3 Considerations When Implementing ePRO & Smart Devices in Clinical Trials
April 28, 2015
Becky Baggett, Senior Project Manager recently completed enrollment six weeks early on a phase 3 study using ePRO with a tablet.
Over the past 18 months, we’ve been working on a study that utilizes electronic patient reported outcomes (ePRO) on tablet devices for a large phase 3 pain study. We’ll share a number of considerations and recommendations for implementing ePRO on a smart device for a clinical study based on the challenges we’ve faced and the lessons we’ve learned. For our study, the devices were kept at the sites and subjects only entered data during study visits. For clinical trials using ePRO for diary data (where subjects take the devices home and enter data on their own) expect for things to get exponentially messier.
Depending on your phase of development and the type of data you are collecting, validation may be required. The first question you should ask is “what stage of development are you in?” If you are using ePRO for a pivotal trial or the data is likely to be used in a marketing application submission like an NDA, it is highly likely validation is necessary. On the other hand, if you are collecting data through ePRO for an early phase exploratory study, it may not be required. The second question you should ask is “will ePRO be used to record my primary endpoint?” If the answer is yes, it is likely that validation is necessary. If not, it may not be necessary depending on what data will be collected and how it will be used.
Our study was a pivotal study and we were using an ePRO system to collect our primary endpoint. One of the most important pieces of data we collected was pain as measured on a visual analog scale (VAS). In order to validate the scale, a group of individuals was selected that met the inclusion/exclusion criteria for the trial. The group then recorded results on the tablet and on a paper version for each questionnaire and assessment, and each participant was interviewed. We then compared the results from the tablets with the results from the paper and information collected in the participant interview to show that the questionnaires and assessments on the tablet were valid.
Keep in mind that validation costs are not typically included in bids from ePRO vendors. A third party vendor is often required, as was the case for our study, and the costs can be significant (>$50K).
Study Start-up and Site Issues
We had a number of issues with both the tablets and the ePRO software during study start-up. You may not know until site qualification visits if sites have Wi-Fi that is both readily available and reliable. Additionally, the firewalls at some sites created issues. We had several sites where we had to provide Wi-Fi hot spots in order to make the situation workable. Addressing these issues early in the SQV will get the problem solving conversation started. The hot spots can get expensive, so this is a good point to ask about during feasibility surveys so that you can account for it in your upfront budgeting. Make sure that sites have a place to store and charge the devices. It is important to keep devices plugged in to ensure sufficient battery life when they are needed and to prevent loss of data if the battery runs out prior to sending data to the server.

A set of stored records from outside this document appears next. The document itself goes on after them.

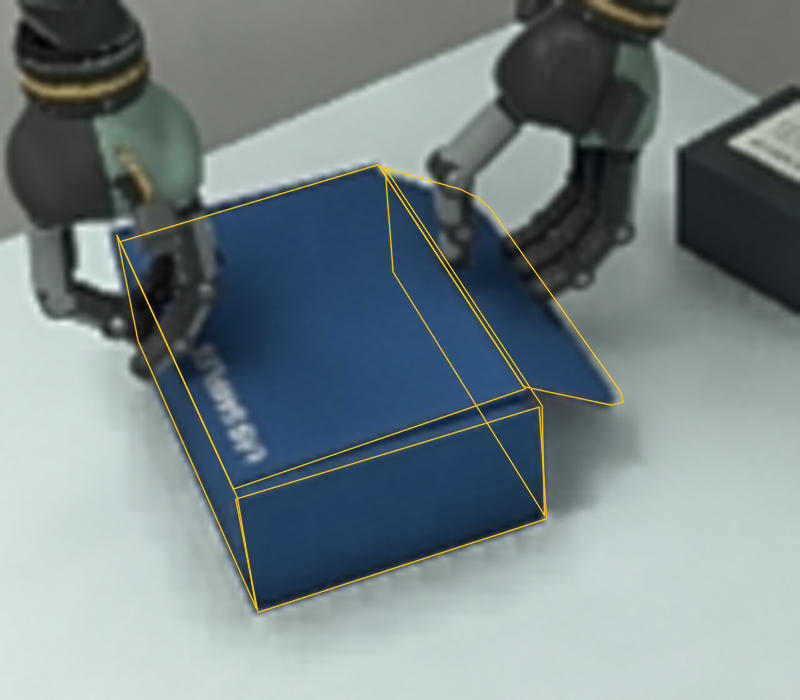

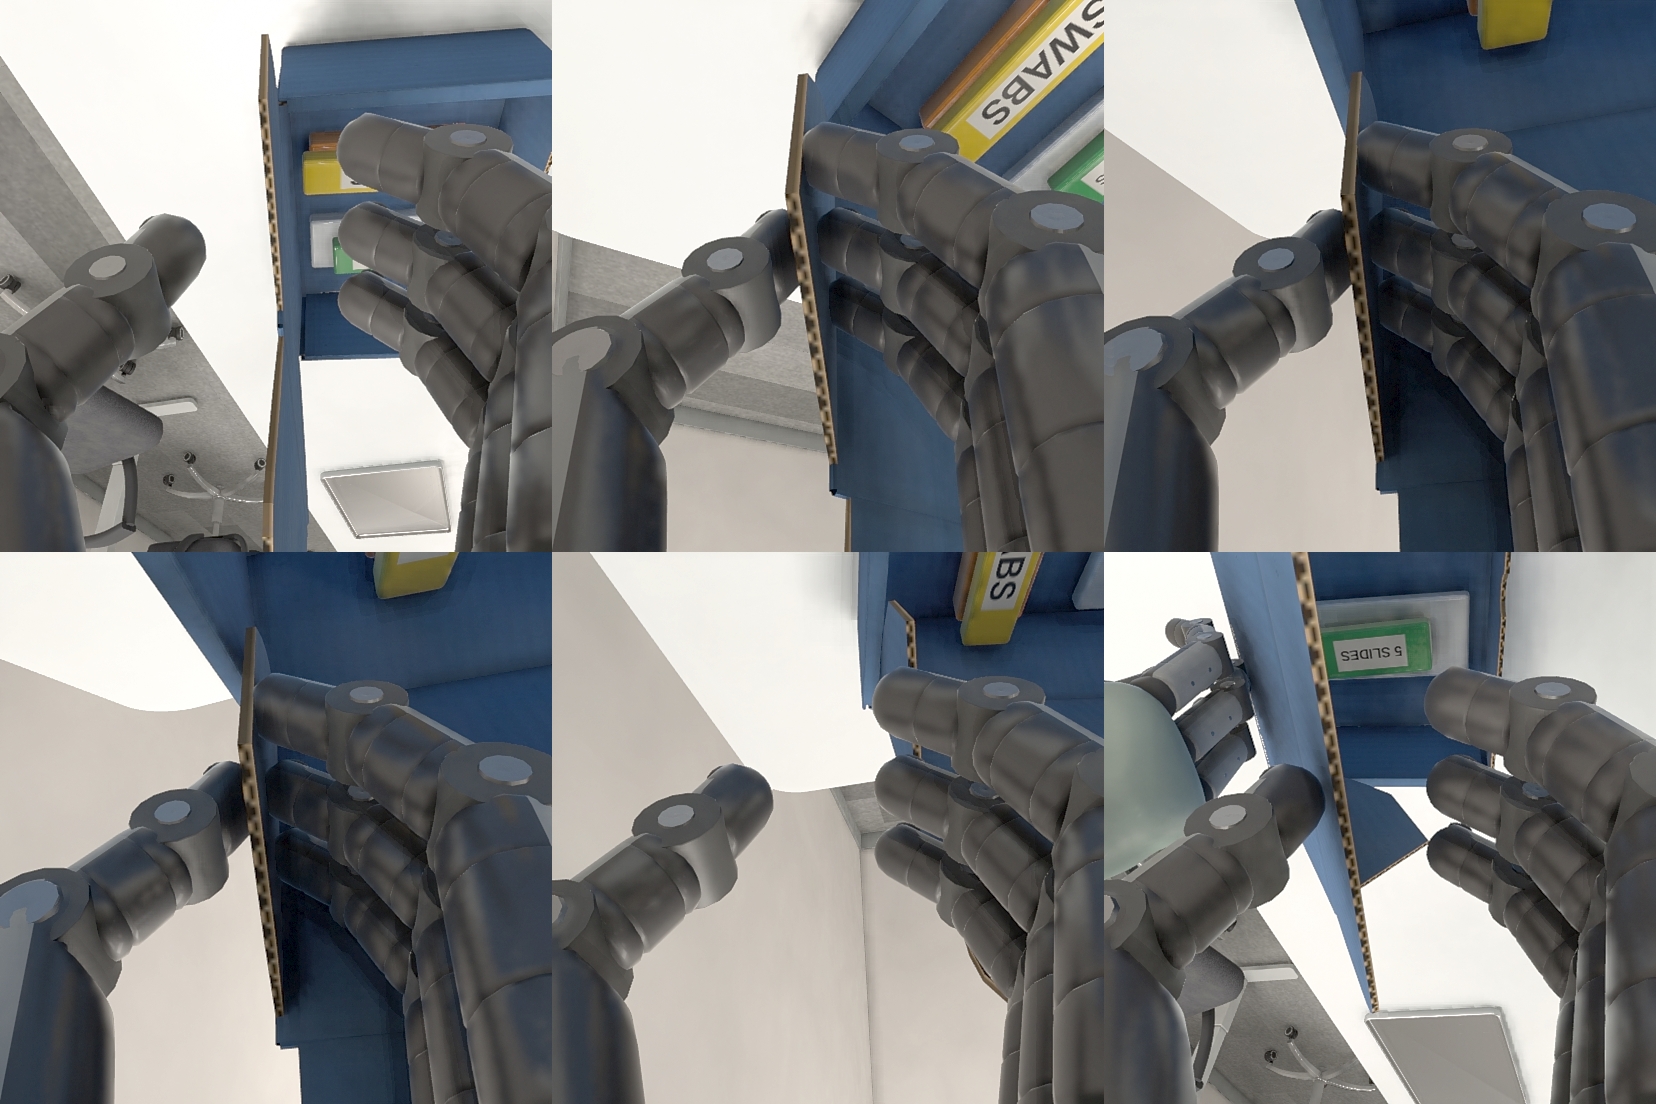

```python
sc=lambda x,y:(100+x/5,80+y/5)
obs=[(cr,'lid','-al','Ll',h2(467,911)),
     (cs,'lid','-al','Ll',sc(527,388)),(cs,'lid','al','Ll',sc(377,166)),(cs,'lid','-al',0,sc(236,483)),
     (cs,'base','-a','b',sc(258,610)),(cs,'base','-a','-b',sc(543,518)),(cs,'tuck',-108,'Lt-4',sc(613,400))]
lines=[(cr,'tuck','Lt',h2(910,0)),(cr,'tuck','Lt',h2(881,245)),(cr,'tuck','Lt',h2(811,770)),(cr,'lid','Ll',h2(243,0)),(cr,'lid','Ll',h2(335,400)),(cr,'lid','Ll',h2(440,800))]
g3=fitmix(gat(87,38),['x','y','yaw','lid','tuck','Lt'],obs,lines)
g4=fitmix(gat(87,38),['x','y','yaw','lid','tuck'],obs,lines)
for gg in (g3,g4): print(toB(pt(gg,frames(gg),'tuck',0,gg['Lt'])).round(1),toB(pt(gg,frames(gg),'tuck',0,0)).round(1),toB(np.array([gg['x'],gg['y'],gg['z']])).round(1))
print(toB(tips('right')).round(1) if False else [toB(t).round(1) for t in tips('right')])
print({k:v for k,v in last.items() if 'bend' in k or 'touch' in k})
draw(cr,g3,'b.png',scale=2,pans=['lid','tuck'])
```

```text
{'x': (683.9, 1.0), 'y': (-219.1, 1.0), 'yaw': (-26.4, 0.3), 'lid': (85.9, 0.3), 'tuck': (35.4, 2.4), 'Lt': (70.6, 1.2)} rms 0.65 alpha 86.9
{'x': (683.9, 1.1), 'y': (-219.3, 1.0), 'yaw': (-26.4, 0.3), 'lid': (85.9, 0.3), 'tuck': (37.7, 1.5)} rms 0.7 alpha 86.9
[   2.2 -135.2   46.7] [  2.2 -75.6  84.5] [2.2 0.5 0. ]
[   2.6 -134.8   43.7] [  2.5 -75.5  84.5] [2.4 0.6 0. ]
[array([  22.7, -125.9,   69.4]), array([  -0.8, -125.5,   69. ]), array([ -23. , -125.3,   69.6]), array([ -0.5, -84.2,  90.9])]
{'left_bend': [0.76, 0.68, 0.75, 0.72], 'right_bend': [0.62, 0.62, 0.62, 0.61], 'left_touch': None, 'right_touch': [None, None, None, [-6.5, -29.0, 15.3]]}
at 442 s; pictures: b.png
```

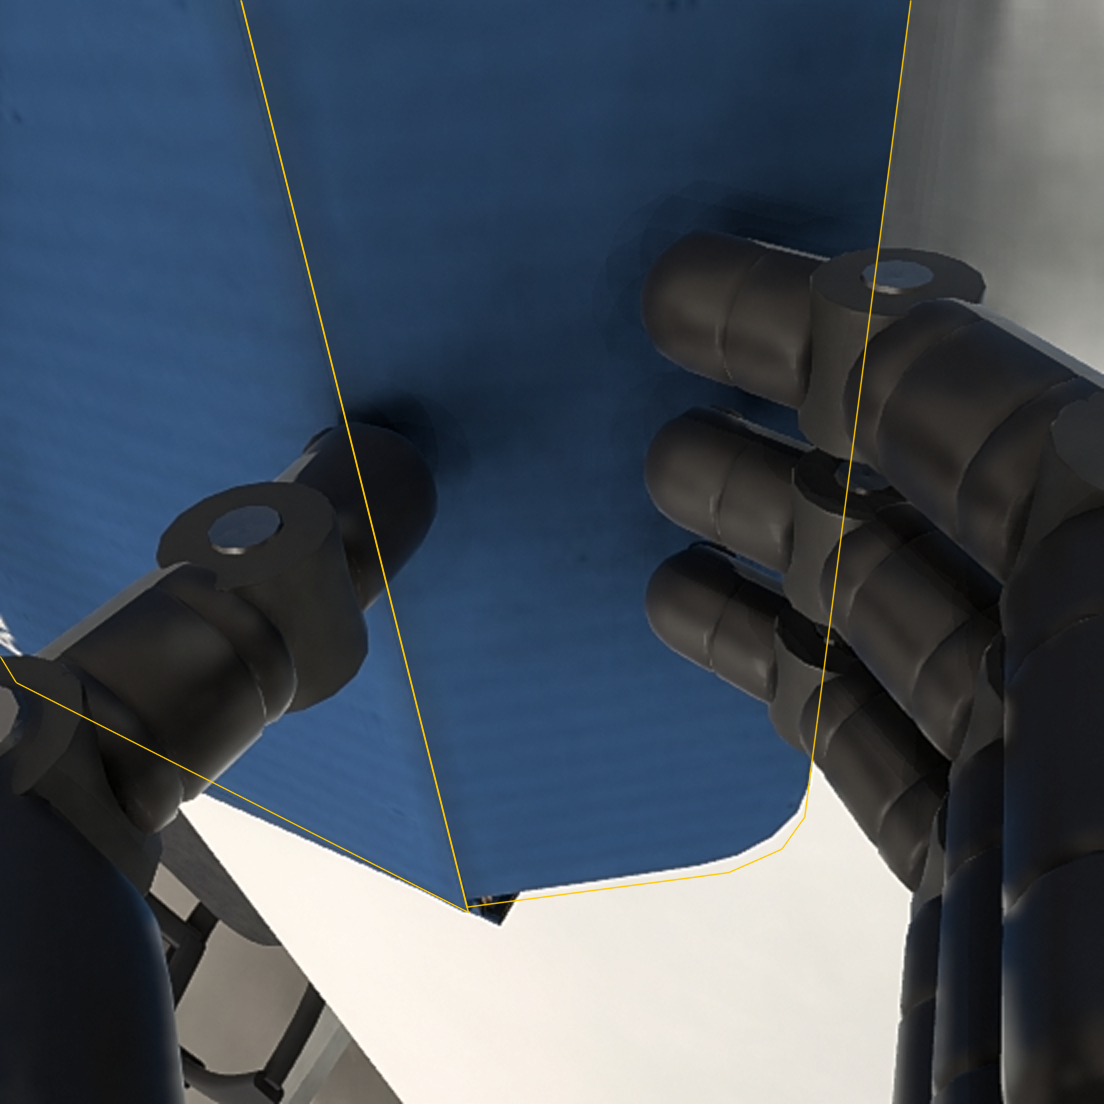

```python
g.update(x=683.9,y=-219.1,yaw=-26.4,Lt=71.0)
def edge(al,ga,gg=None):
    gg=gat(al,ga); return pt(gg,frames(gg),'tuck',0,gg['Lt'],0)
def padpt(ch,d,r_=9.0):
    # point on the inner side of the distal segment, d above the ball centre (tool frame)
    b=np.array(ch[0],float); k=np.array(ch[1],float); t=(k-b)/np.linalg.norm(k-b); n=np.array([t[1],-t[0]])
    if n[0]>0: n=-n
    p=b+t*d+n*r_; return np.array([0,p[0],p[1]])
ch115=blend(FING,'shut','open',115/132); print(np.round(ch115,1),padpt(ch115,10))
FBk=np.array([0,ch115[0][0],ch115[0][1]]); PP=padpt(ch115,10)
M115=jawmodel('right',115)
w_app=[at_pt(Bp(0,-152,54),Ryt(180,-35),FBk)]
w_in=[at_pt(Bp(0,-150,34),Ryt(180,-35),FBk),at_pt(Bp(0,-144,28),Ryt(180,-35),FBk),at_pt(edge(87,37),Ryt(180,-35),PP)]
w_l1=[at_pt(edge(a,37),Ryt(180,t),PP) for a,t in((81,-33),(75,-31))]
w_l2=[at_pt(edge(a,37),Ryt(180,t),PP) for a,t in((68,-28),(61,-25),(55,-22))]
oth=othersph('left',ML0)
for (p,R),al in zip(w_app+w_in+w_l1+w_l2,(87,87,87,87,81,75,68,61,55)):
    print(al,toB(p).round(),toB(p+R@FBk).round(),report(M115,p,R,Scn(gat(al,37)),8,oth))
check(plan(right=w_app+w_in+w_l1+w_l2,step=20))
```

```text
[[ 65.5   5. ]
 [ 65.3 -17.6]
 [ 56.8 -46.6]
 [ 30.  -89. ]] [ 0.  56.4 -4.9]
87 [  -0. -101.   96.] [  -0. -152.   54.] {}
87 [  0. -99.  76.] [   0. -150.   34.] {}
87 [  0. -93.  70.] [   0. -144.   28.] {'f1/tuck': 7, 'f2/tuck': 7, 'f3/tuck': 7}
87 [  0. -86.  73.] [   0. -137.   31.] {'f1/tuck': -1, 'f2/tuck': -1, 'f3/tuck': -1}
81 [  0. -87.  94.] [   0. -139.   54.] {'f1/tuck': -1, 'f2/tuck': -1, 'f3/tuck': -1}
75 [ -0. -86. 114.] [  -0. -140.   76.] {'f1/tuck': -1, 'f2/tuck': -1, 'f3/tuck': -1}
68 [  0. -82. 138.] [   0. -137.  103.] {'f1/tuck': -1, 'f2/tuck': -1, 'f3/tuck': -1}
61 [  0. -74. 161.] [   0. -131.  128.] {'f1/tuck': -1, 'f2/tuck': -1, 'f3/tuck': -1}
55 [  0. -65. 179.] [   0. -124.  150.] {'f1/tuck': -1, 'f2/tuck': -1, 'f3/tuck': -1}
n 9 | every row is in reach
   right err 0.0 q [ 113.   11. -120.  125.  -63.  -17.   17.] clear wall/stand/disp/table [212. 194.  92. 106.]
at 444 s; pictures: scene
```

Training is critical for the study team, site staff, and investigators. For the study team, we recommend purchasing an additional device and allowing study team members to go through a hands-on mock set-up. This will aid them when it comes to site training and training during the investigator meeting. Make sure everyone is comfortable with using the tablet, accessories that come with it like a stylus, and the software. It is important that both site staff and investigators understand the rules when it comes to use of usernames and passwords. We had an issue with a site where it came to our attention that site staff were sharing passwords. For audit trail and compliance purposes, it is important that each team member has and uses their own password.
You will need a paper back-up system in case something goes wrong with the system or device. Keep in mind that your paper system needs to be identical to your ePRO system. In our case, that meant having paper copies of each assessment available in the site operations manual. If other language options are available on the tablet, paper backups need to be available in each of those languages as well. You will also need a method to enter data into the ePRO system. In our case this wasn’t straightforward, so it is worthwhile to work out that process in advance. While all of our sites were amenable to using the tablets and many had used them before, they were quick to go to the paper back-up if something went wrong with the tablet. Be clear during training under what conditions sites should utilize the paper back-ups.
Is ePRO a good choice for your study?
In our case, despite all of the challenges we still believe it was. The quality of the data is often better, there are economies of scale, and the duration and scope of the study warranted it. However, if you have a small study or a small number of assessments, the time and cost of implementing ePRO may not be worth it. It is likely that in those instances you can implement a paper-based system faster and cheaper.